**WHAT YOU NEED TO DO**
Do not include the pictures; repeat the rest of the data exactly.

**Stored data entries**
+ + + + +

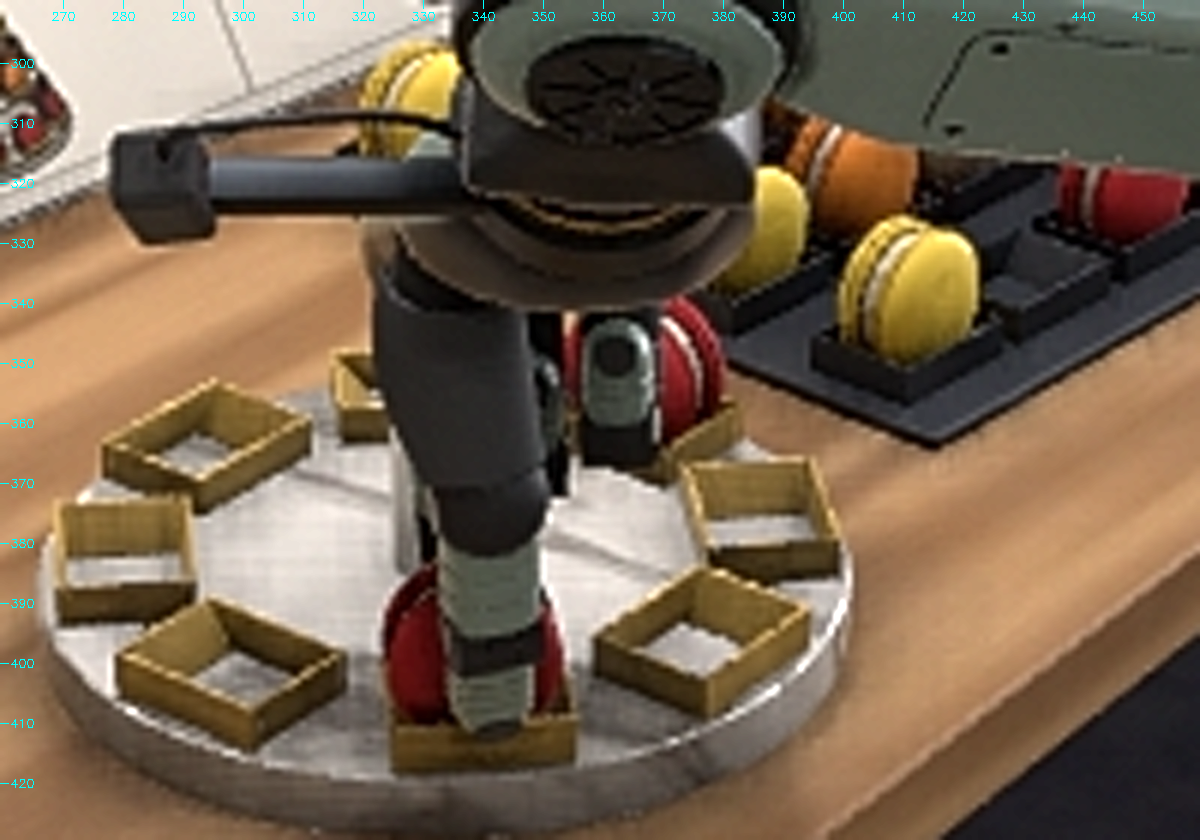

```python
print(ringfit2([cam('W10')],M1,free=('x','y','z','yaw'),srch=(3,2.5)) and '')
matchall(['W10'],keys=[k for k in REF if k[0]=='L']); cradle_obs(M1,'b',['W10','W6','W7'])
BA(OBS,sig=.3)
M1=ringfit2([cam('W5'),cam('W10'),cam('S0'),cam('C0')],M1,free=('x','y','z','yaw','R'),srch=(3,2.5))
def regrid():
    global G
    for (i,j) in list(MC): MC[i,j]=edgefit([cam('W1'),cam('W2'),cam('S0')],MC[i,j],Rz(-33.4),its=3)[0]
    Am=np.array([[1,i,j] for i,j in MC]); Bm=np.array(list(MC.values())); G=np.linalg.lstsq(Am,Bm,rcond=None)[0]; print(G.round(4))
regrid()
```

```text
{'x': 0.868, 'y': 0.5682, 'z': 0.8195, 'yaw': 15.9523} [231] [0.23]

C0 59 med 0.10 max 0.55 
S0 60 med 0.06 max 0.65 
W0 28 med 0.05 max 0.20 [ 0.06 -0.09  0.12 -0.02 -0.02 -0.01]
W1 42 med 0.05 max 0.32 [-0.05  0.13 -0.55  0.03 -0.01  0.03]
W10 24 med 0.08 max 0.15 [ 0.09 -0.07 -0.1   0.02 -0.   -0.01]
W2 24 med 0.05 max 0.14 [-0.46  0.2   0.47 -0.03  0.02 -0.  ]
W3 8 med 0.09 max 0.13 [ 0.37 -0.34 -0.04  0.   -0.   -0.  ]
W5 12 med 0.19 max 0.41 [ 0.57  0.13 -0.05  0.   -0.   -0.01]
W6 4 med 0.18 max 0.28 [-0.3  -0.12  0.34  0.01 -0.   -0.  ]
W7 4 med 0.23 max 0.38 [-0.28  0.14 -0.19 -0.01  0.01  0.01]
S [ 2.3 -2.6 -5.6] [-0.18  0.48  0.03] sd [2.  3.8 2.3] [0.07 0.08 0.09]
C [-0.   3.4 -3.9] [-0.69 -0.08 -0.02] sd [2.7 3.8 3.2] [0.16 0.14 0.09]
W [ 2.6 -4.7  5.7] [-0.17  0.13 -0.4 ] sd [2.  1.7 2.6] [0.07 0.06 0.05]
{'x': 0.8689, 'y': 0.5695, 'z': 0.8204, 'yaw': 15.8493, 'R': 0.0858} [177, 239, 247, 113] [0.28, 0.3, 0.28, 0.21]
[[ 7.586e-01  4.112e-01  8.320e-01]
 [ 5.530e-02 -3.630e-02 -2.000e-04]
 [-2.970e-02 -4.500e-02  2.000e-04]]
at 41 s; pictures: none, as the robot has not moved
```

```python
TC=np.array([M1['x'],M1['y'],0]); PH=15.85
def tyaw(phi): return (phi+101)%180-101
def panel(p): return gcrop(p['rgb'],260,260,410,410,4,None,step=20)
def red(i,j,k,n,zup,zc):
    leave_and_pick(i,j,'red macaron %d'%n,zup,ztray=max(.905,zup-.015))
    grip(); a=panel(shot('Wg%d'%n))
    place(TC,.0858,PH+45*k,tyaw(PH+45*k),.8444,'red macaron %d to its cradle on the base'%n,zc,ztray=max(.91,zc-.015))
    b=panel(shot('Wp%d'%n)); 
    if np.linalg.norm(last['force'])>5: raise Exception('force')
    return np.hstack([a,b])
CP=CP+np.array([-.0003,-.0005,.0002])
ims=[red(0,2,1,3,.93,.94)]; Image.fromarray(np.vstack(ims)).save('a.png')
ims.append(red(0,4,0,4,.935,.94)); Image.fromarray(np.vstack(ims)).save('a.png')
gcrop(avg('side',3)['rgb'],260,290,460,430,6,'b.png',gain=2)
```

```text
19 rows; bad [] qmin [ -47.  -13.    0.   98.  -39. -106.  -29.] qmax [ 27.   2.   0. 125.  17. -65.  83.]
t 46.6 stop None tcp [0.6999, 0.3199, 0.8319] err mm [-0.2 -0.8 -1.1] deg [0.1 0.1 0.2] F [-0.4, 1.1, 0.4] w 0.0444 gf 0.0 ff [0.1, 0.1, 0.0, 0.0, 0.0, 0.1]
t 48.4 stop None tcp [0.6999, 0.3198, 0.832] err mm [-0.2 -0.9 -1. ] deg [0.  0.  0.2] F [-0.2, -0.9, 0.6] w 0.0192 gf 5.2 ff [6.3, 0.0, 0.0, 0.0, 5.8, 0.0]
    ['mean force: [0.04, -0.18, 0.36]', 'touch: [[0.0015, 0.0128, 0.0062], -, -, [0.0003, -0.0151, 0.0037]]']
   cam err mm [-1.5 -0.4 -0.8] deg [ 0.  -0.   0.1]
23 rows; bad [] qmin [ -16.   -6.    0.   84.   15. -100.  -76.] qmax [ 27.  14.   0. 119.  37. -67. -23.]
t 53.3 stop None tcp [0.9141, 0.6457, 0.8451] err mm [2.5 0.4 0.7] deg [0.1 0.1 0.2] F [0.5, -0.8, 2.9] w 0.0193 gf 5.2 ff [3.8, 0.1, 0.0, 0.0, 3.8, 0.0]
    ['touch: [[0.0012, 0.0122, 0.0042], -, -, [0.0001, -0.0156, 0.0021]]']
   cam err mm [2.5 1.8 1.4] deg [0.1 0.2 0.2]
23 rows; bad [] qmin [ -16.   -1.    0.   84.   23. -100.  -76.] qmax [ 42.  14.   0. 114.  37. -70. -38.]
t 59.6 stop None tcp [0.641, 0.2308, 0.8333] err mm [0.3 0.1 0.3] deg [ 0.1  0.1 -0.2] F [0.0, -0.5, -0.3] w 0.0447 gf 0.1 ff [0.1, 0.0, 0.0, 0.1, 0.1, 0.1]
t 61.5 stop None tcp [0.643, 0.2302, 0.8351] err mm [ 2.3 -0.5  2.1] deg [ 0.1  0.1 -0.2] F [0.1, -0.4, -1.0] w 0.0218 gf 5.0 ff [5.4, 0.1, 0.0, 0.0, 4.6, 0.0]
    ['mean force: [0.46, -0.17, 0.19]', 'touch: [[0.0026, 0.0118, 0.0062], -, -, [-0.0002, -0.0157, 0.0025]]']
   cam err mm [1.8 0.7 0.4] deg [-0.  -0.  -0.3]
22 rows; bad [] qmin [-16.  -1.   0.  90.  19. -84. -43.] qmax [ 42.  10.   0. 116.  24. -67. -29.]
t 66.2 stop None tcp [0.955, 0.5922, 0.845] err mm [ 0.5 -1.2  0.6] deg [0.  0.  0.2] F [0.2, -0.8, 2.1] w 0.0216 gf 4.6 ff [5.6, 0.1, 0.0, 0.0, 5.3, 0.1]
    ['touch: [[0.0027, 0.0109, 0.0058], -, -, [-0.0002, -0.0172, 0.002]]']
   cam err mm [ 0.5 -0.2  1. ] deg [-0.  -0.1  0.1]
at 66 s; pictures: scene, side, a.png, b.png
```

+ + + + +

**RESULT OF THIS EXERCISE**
```python
print(ringfit2([cam('W10')],M1,free=('x','y','z','yaw'),srch=(3,2.5)) and '')
matchall(['W10'],keys=[k for k in REF if k[0]=='L']); cradle_obs(M1,'b',['W10','W6','W7'])
BA(OBS,sig=.3)
M1=ringfit2([cam('W5'),cam('W10'),cam('S0'),cam('C0')],M1,free=('x','y','z','yaw','R'),srch=(3,2.5))
def regrid():
    global G
    for (i,j) in list(MC): MC[i,j]=edgefit([cam('W1'),cam('W2'),cam('S0')],MC[i,j],Rz(-33.4),its=3)[0]
    Am=np.array([[1,i,j] for i,j in MC]); Bm=np.array(list(MC.values())); G=np.linalg.lstsq(Am,Bm,rcond=None)[0]; print(G.round(4))
regrid()
```

```text
{'x': 0.868, 'y': 0.5682, 'z': 0.8195, 'yaw': 15.9523} [231] [0.23]

C0 59 med 0.10 max 0.55 
S0 60 med 0.06 max 0.65 
W0 28 med 0.05 max 0.20 [ 0.06 -0.09  0.12 -0.02 -0.02 -0.01]
W1 42 med 0.05 max 0.32 [-0.05  0.13 -0.55  0.03 -0.01  0.03]
W10 24 med 0.08 max 0.15 [ 0.09 -0.07 -0.1   0.02 -0.   -0.01]
W2 24 med 0.05 max 0.14 [-0.46  0.2   0.47 -0.03  0.02 -0.  ]
W3 8 med 0.09 max 0.13 [ 0.37 -0.34 -0.04  0.   -0.   -0.  ]
W5 12 med 0.19 max 0.41 [ 0.57  0.13 -0.05  0.   -0.   -0.01]
W6 4 med 0.18 max 0.28 [-0.3  -0.12  0.34  0.01 -0.   -0.  ]
W7 4 med 0.23 max 0.38 [-0.28  0.14 -0.19 -0.01  0.01  0.01]
S [ 2.3 -2.6 -5.6] [-0.18  0.48  0.03] sd [2.  3.8 2.3] [0.07 0.08 0.09]
C [-0.   3.4 -3.9] [-0.69 -0.08 -0.02] sd [2.7 3.8 3.2] [0.16 0.14 0.09]
W [ 2.6 -4.7  5.7] [-0.17  0.13 -0.4 ] sd [2.  1.7 2.6] [0.07 0.06 0.05]
{'x': 0.8689, 'y': 0.5695, 'z': 0.8204, 'yaw': 15.8493, 'R': 0.0858} [177, 239, 247, 113] [0.28, 0.3, 0.28, 0.21]
[[ 7.586e-01  4.112e-01  8.320e-01]
 [ 5.530e-02 -3.630e-02 -2.000e-04]
 [-2.970e-02 -4.500e-02  2.000e-04]]
at 41 s; pictures: none, as the robot has not moved
```

```python
TC=np.array([M1['x'],M1['y'],0]); PH=15.85
def tyaw(phi): return (phi+101)%180-101
def panel(p): return gcrop(p['rgb'],260,260,410,410,4,None,step=20)
def red(i,j,k,n,zup,zc):
    leave_and_pick(i,j,'red macaron %d'%n,zup,ztray=max(.905,zup-.015))
    grip(); a=panel(shot('Wg%d'%n))
    place(TC,.0858,PH+45*k,tyaw(PH+45*k),.8444,'red macaron %d to its cradle on the base'%n,zc,ztray=max(.91,zc-.015))
    b=panel(shot('Wp%d'%n)); 
    if np.linalg.norm(last['force'])>5: raise Exception('force')
    return np.hstack([a,b])
CP=CP+np.array([-.0003,-.0005,.0002])
ims=[red(0,2,1,3,.93,.94)]; Image.fromarray(np.vstack(ims)).save('a.png')
ims.append(red(0,4,0,4,.935,.94)); Image.fromarray(np.vstack(ims)).save('a.png')
gcrop(avg('side',3)['rgb'],260,290,460,430,6,'b.png',gain=2)
```

```text
19 rows; bad [] qmin [ -47.  -13.    0.   98.  -39. -106.  -29.] qmax [ 27.   2.   0. 125.  17. -65.  83.]
t 46.6 stop None tcp [0.6999, 0.3199, 0.8319] err mm [-0.2 -0.8 -1.1] deg [0.1 0.1 0.2] F [-0.4, 1.1, 0.4] w 0.0444 gf 0.0 ff [0.1, 0.1, 0.0, 0.0, 0.0, 0.1]
t 48.4 stop None tcp [0.6999, 0.3198, 0.832] err mm [-0.2 -0.9 -1. ] deg [0.  0.  0.2] F [-0.2, -0.9, 0.6] w 0.0192 gf 5.2 ff [6.3, 0.0, 0.0, 0.0, 5.8, 0.0]
    ['mean force: [0.04, -0.18, 0.36]', 'touch: [[0.0015, 0.0128, 0.0062], -, -, [0.0003, -0.0151, 0.0037]]']
   cam err mm [-1.5 -0.4 -0.8] deg [ 0.  -0.   0.1]
23 rows; bad [] qmin [ -16.   -6.    0.   84.   15. -100.  -76.] qmax [ 27.  14.   0. 119.  37. -67. -23.]
t 53.3 stop None tcp [0.9141, 0.6457, 0.8451] err mm [2.5 0.4 0.7] deg [0.1 0.1 0.2] F [0.5, -0.8, 2.9] w 0.0193 gf 5.2 ff [3.8, 0.1, 0.0, 0.0, 3.8, 0.0]
    ['touch: [[0.0012, 0.0122, 0.0042], -, -, [0.0001, -0.0156, 0.0021]]']
   cam err mm [2.5 1.8 1.4] deg [0.1 0.2 0.2]
23 rows; bad [] qmin [ -16.   -1.    0.   84.   23. -100.  -76.] qmax [ 42.  14.   0. 114.  37. -70. -38.]
t 59.6 stop None tcp [0.641, 0.2308, 0.8333] err mm [0.3 0.1 0.3] deg [ 0.1  0.1 -0.2] F [0.0, -0.5, -0.3] w 0.0447 gf 0.1 ff [0.1, 0.0, 0.0, 0.1, 0.1, 0.1]
t 61.5 stop None tcp [0.643, 0.2302, 0.8351] err mm [ 2.3 -0.5  2.1] deg [ 0.1  0.1 -0.2] F [0.1, -0.4, -1.0] w 0.0218 gf 5.0 ff [5.4, 0.1, 0.0, 0.0, 4.6, 0.0]
    ['mean force: [0.46, -0.17, 0.19]', 'touch: [[0.0026, 0.0118, 0.0062], -, -, [-0.0002, -0.0157, 0.0025]]']
   cam err mm [1.8 0.7 0.4] deg [-0.  -0.  -0.3]
22 rows; bad [] qmin [-16.  -1.   0.  90.  19. -84. -43.] qmax [ 42.  10.   0. 116.  24. -67. -29.]
t 66.2 stop None tcp [0.955, 0.5922, 0.845] err mm [ 0.5 -1.2  0.6] deg [0.  0.  0.2] F [0.2, -0.8, 2.1] w 0.0216 gf 4.6 ff [5.6, 0.1, 0.0, 0.0, 5.3, 0.1]
    ['touch: [[0.0027, 0.0109, 0.0058], -, -, [-0.0002, -0.0172, 0.002]]']
   cam err mm [ 0.5 -0.2  1. ] deg [-0.  -0.1  0.1]
at 66 s; pictures: scene, side, a.png, b.png
```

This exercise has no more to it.